Metroid Prime 4: Beyond representa, por fin, el regreso de una de las sagas más esperadas de Nintendo tras años de silencio y una gestación larga que elevó inevitablemente las expectativas. Desde sus primeros compases, el título deja claro que busca ampliar la escala habitual de la serie sin renunciar del todo a su estructura clásica. La aventura sitúa a Samus Aran en el planeta Viewros, un mundo hostil dominado por una vasta extensión desértica que funciona como eje central de la exploración. A partir de ahí, la progresión se articula en torno a la búsqueda de cinco llaves necesarias para acceder al Chrono Tower, un objetivo que se presenta pronto y que marca el ritmo general del viaje. Aunque el diseño ofrece cierta libertad a la hora de decidir qué zonas explorar primero, la experiencia mantiene un desarrollo bastante lineal, con accesos claramente delimitados por las habilidades que se van desbloqueando.

La introducción del desierto como espacio conector aporta una sensación de amplitud poco habitual en la saga, reforzada por Vi-O-La, el nuevo vehículo que permite desplazarse con mayor rapidez en ausencia de un sistema de viaje rápido. Este planteamiento encaja bien con la identidad exploratoria de Metroid Prime 4: Beyond, aunque también evidencia algunas limitaciones. La estructura obliga a recorrer áreas ya conocidas con frecuencia, lo que en ocasiones rompe el ritmo, especialmente cuando la narrativa impone tareas de recolección repartidas de forma poco inspirada por el mapa. En contrapartida, la manera en que la historia del mundo y de sus habitantes se va revelando a través del entorno y de elementos dispersos resulta más acertada, manteniendo ese componente de descubrimiento ambiental tan característico de la serie.

Uno de los aspectos más controvertidos del juego es el peso que adquieren los personajes secundarios y las constantes interacciones con ellos. A diferencia de las entregas más solitarias y atmosféricas, aquí Samus rara vez está completamente sola. Las misiones vinculadas a NPCs, los diálogos obligatorios y la presencia constante de acompañantes generan una sensación de exceso de tutela sobre el jugador. Esta decisión afecta directamente al espíritu de la saga, tradicionalmente centrado en la exploración libre, el silencio y la interpretación personal del entorno. El problema se agrava por la calidad irregular de los diálogos y por mecánicas poco inspiradas, como la necesidad de proteger o reanimar aliados durante los combates, que terminan convirtiéndose en una distracción más que en un aporte significativo.

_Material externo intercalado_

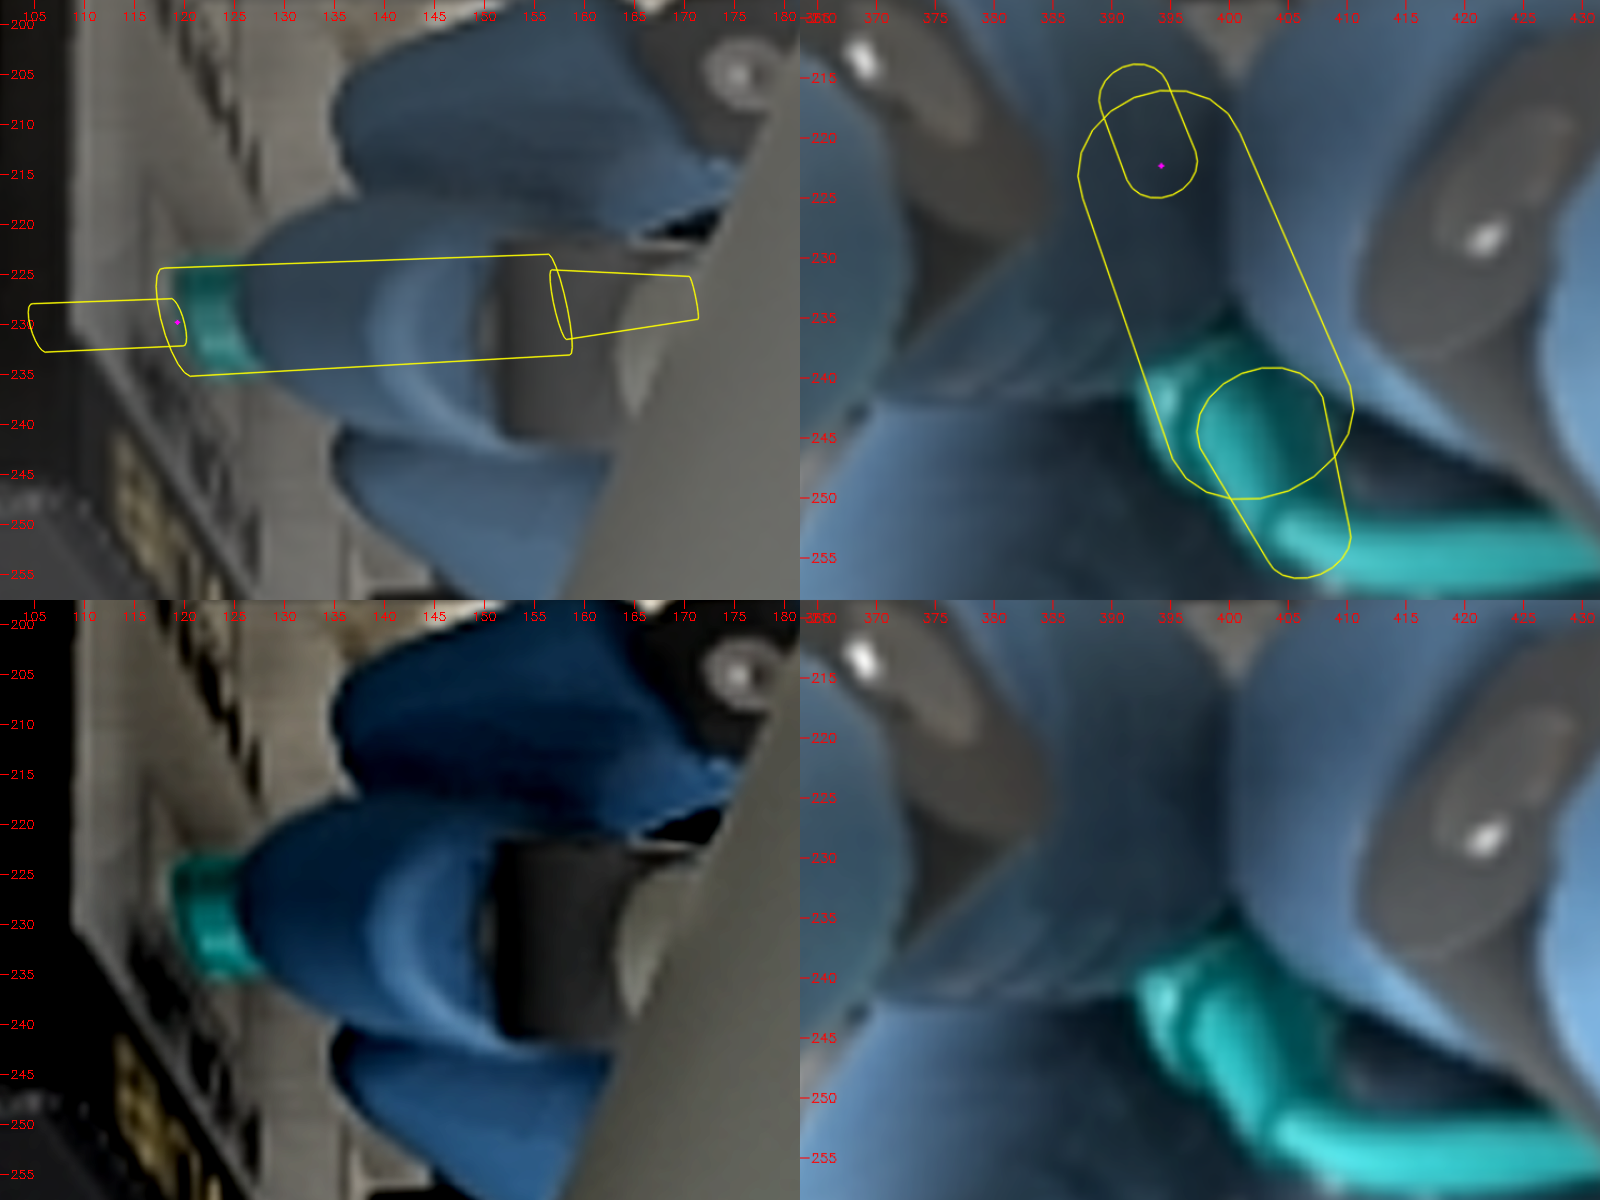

En términos de jugabilidad, sin embargo, Metroid Prime 4: Beyond demuestra una solidez incuestionable. El control es preciso, la respuesta de Samus se siente natural y las nuevas habilidades psíquicas amplían de forma inteligente el repertorio clásico. La posibilidad de manipular mecanismos, puertas o incluso la trayectoria de los disparos añade una capa táctica interesante tanto a los puzles como a los enfrentamientos. Aunque los desafíos no suelen ser excesivamente complejos, el juego se asegura de exigir el uso consciente de cada habilidad, reforzando la sensación de progresión constante. El sistema de escaneo sigue siendo una herramienta clave, ofreciendo información útil sobre enemigos, jefes y la historia de Viewros, y manteniendo su relevancia tanto narrativa como jugable.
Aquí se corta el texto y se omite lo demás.